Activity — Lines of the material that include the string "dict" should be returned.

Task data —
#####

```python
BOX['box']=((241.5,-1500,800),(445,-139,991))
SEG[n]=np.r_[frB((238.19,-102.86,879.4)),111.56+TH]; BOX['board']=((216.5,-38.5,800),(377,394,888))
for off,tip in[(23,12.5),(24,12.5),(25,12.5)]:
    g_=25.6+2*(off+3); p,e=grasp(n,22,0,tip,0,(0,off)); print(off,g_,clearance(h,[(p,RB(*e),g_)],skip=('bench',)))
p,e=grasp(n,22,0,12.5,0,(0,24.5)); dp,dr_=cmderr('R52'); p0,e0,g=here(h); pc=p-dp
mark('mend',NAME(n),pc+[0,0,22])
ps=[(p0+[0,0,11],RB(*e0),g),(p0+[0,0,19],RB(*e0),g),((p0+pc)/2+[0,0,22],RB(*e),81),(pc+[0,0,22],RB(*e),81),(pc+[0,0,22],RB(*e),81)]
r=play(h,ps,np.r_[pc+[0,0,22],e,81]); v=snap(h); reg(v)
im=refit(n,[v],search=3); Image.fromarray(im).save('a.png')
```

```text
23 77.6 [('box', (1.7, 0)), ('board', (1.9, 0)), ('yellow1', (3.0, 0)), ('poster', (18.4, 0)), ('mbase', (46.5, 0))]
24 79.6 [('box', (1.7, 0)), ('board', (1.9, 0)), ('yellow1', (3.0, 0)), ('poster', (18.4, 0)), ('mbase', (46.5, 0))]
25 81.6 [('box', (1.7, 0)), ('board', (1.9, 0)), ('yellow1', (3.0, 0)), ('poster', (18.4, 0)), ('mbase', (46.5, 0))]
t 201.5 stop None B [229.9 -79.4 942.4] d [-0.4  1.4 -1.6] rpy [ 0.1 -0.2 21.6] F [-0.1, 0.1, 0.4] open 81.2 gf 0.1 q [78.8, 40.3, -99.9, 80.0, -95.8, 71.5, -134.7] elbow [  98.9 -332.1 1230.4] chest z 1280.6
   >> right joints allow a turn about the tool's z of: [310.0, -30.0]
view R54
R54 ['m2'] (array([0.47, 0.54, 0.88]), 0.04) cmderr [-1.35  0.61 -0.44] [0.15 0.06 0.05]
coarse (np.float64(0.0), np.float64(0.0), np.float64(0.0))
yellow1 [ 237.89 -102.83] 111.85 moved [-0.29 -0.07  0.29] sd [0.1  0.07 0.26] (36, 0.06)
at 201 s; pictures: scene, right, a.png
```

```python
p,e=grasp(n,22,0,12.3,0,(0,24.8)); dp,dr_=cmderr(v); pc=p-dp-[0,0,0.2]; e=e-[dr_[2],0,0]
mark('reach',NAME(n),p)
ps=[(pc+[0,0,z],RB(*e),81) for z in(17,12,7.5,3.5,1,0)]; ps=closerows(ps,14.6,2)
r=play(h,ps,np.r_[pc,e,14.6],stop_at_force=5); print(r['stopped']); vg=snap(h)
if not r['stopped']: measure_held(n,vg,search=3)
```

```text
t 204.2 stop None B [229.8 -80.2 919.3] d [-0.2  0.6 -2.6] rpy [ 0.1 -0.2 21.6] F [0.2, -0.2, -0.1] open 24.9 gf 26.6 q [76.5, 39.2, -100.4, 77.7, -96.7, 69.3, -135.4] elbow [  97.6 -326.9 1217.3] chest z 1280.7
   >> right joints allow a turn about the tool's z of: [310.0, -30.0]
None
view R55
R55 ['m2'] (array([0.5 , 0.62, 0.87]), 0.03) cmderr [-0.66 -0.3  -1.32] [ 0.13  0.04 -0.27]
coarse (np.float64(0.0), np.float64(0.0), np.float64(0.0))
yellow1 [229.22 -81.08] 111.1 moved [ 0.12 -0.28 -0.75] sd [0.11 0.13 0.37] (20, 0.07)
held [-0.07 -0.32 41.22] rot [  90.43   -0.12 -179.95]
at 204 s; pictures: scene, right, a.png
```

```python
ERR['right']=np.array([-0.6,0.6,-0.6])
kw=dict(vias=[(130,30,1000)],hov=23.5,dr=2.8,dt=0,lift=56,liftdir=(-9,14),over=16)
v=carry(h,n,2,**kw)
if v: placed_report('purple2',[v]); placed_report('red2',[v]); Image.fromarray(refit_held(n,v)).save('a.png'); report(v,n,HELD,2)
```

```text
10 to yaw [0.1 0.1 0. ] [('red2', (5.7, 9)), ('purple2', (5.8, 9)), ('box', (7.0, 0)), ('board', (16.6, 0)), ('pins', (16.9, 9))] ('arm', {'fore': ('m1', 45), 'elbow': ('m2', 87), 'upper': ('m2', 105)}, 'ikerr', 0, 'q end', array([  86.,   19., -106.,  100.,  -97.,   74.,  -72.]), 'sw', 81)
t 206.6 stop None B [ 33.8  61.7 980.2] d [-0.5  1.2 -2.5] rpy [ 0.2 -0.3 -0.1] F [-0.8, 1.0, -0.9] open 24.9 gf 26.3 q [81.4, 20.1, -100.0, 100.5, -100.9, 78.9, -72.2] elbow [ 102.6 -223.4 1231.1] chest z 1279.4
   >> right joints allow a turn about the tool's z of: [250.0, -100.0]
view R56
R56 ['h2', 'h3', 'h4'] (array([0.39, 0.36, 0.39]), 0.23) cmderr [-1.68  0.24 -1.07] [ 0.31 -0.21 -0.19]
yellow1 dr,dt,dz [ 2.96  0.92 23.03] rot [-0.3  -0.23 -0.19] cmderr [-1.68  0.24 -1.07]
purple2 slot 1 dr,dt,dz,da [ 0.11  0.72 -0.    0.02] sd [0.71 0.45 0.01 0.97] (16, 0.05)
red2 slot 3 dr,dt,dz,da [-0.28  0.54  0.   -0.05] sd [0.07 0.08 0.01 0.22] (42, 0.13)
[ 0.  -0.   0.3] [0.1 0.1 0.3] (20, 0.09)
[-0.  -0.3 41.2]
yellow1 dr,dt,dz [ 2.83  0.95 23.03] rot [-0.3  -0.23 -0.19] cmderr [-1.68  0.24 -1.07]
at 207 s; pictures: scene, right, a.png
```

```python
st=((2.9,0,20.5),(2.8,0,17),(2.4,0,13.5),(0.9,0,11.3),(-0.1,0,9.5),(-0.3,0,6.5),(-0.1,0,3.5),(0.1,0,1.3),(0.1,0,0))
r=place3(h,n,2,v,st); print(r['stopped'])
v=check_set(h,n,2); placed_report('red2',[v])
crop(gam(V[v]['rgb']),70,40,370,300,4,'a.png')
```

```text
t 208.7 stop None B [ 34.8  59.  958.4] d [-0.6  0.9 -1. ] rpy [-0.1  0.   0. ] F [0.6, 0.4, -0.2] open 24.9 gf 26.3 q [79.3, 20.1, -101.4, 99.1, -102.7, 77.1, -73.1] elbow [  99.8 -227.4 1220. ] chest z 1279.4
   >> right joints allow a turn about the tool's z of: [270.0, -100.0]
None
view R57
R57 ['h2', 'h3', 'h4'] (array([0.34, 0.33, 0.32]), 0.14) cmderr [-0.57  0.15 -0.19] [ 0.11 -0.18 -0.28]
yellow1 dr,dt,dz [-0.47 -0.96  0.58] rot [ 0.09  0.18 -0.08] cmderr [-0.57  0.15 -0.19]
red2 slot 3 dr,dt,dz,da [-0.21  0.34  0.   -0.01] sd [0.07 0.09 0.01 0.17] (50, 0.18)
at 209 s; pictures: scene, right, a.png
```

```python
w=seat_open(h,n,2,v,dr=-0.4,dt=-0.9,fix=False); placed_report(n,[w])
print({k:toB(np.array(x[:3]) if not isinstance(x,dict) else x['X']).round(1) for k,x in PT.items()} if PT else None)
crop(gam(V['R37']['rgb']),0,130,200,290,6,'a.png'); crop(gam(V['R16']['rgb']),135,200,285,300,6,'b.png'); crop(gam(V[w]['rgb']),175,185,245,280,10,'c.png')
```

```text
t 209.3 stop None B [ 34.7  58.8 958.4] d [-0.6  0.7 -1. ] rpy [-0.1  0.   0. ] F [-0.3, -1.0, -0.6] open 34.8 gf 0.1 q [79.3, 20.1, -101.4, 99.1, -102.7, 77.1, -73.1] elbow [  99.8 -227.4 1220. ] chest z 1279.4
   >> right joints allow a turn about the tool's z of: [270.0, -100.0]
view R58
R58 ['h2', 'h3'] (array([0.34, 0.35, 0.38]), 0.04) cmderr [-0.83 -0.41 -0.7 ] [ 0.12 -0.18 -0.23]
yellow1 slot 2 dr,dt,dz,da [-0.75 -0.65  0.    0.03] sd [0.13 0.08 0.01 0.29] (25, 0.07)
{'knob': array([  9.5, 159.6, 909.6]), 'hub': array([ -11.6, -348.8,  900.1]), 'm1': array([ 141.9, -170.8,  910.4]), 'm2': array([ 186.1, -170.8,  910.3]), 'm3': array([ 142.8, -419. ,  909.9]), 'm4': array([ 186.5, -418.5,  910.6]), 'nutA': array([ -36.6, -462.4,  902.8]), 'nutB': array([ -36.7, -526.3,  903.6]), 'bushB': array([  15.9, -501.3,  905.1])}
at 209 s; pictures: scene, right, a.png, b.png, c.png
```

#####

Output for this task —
kw=dict(vias=[(130,30,1000)],hov=23.5,dr=2.8,dt=0,lift=56,liftdir=(-9,14),over=16)
print({k:toB(np.array(x[:3]) if not isinstance(x,dict) else x['X']).round(1) for k,x in PT.items()} if PT else None)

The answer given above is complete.